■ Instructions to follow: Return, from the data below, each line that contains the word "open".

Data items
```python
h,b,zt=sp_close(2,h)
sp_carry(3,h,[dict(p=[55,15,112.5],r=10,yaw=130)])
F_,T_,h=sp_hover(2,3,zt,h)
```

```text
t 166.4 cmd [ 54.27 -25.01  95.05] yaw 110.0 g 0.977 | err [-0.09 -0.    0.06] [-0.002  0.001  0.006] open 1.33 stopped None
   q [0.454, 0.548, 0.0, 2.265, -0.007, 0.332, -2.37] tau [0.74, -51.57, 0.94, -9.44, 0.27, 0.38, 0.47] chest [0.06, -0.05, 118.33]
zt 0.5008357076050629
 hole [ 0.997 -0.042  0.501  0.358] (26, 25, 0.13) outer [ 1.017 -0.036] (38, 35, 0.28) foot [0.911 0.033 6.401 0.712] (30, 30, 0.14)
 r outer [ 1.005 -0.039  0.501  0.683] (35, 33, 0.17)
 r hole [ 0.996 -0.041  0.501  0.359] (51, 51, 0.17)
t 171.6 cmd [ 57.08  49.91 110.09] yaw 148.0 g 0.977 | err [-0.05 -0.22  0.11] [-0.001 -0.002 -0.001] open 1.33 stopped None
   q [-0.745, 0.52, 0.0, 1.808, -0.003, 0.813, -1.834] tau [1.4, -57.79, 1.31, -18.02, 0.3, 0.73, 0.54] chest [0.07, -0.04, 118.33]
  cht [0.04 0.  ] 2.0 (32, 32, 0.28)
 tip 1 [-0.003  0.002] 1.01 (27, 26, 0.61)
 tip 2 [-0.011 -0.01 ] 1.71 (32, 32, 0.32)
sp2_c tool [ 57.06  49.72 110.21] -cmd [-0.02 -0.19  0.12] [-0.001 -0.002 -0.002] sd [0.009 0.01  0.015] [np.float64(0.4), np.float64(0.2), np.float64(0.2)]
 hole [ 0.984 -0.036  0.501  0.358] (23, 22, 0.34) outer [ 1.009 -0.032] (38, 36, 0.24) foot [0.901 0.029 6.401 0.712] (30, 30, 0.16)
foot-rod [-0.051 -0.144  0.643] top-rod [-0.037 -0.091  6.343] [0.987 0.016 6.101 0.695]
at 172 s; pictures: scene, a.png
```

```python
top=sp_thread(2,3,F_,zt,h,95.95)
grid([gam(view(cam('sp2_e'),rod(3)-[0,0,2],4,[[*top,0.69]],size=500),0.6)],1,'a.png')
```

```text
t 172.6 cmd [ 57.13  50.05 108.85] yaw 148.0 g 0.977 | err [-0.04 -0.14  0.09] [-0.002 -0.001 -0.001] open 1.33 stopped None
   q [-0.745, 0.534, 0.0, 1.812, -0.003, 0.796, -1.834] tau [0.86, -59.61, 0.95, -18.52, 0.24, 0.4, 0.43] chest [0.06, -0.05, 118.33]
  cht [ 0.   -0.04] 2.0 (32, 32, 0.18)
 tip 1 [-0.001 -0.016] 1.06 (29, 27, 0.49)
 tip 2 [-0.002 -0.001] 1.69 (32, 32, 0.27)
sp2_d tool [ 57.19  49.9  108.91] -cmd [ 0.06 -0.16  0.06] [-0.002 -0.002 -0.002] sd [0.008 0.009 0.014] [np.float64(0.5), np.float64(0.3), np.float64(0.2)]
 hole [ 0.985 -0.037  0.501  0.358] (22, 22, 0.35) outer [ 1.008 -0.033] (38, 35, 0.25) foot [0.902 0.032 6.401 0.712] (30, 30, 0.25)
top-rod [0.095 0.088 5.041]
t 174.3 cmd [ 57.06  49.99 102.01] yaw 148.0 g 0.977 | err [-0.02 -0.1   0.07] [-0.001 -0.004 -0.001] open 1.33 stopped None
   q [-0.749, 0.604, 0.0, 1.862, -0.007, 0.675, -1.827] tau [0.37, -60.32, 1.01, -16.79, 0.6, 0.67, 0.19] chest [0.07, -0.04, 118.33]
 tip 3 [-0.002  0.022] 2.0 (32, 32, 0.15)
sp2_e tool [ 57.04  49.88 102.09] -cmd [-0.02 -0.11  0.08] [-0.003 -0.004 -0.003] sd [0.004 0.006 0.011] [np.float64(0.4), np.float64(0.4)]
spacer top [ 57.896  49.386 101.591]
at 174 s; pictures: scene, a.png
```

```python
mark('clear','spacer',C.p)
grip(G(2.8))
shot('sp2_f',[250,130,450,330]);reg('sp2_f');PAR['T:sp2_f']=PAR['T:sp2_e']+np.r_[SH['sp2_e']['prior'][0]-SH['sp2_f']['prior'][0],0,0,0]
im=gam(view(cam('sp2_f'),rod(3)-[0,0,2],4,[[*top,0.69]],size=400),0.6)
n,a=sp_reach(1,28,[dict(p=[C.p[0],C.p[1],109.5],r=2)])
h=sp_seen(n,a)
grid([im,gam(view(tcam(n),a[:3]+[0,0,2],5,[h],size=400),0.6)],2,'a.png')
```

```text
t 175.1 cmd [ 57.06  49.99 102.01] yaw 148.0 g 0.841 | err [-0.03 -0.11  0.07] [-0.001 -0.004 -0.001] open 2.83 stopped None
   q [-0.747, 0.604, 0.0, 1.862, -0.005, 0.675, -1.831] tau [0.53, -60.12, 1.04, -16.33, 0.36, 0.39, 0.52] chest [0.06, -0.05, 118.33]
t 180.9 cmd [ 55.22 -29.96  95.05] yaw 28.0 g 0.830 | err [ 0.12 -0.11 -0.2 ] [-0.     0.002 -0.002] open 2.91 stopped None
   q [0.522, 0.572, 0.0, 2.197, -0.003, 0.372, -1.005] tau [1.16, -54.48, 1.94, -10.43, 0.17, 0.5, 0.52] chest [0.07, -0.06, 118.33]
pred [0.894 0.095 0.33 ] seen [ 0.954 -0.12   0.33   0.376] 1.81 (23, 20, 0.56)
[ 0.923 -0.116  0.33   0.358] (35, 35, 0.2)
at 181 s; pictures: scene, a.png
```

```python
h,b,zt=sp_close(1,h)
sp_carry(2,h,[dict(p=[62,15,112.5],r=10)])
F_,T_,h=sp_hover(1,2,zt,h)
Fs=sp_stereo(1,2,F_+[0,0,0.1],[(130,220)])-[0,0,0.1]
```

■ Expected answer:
t 166.4 cmd [ 54.27 -25.01  95.05] yaw 110.0 g 0.977 | err [-0.09 -0.    0.06] [-0.002  0.001  0.006] open 1.33 stopped None
t 171.6 cmd [ 57.08  49.91 110.09] yaw 148.0 g 0.977 | err [-0.05 -0.22  0.11] [-0.001 -0.002 -0.001] open 1.33 stopped None
t 172.6 cmd [ 57.13  50.05 108.85] yaw 148.0 g 0.977 | err [-0.04 -0.14  0.09] [-0.002 -0.001 -0.001] open 1.33 stopped None
t 174.3 cmd [ 57.06  49.99 102.01] yaw 148.0 g 0.977 | err [-0.02 -0.1   0.07] [-0.001 -0.004 -0.001] open 1.33 stopped None
t 175.1 cmd [ 57.06  49.99 102.01] yaw 148.0 g 0.841 | err [-0.03 -0.11  0.07] [-0.001 -0.004 -0.001] open 2.83 stopped None
t 180.9 cmd [ 55.22 -29.96  95.05] yaw 28.0 g 0.830 | err [ 0.12 -0.11 -0.2 ] [-0.     0.002 -0.002] open 2.91 stopped None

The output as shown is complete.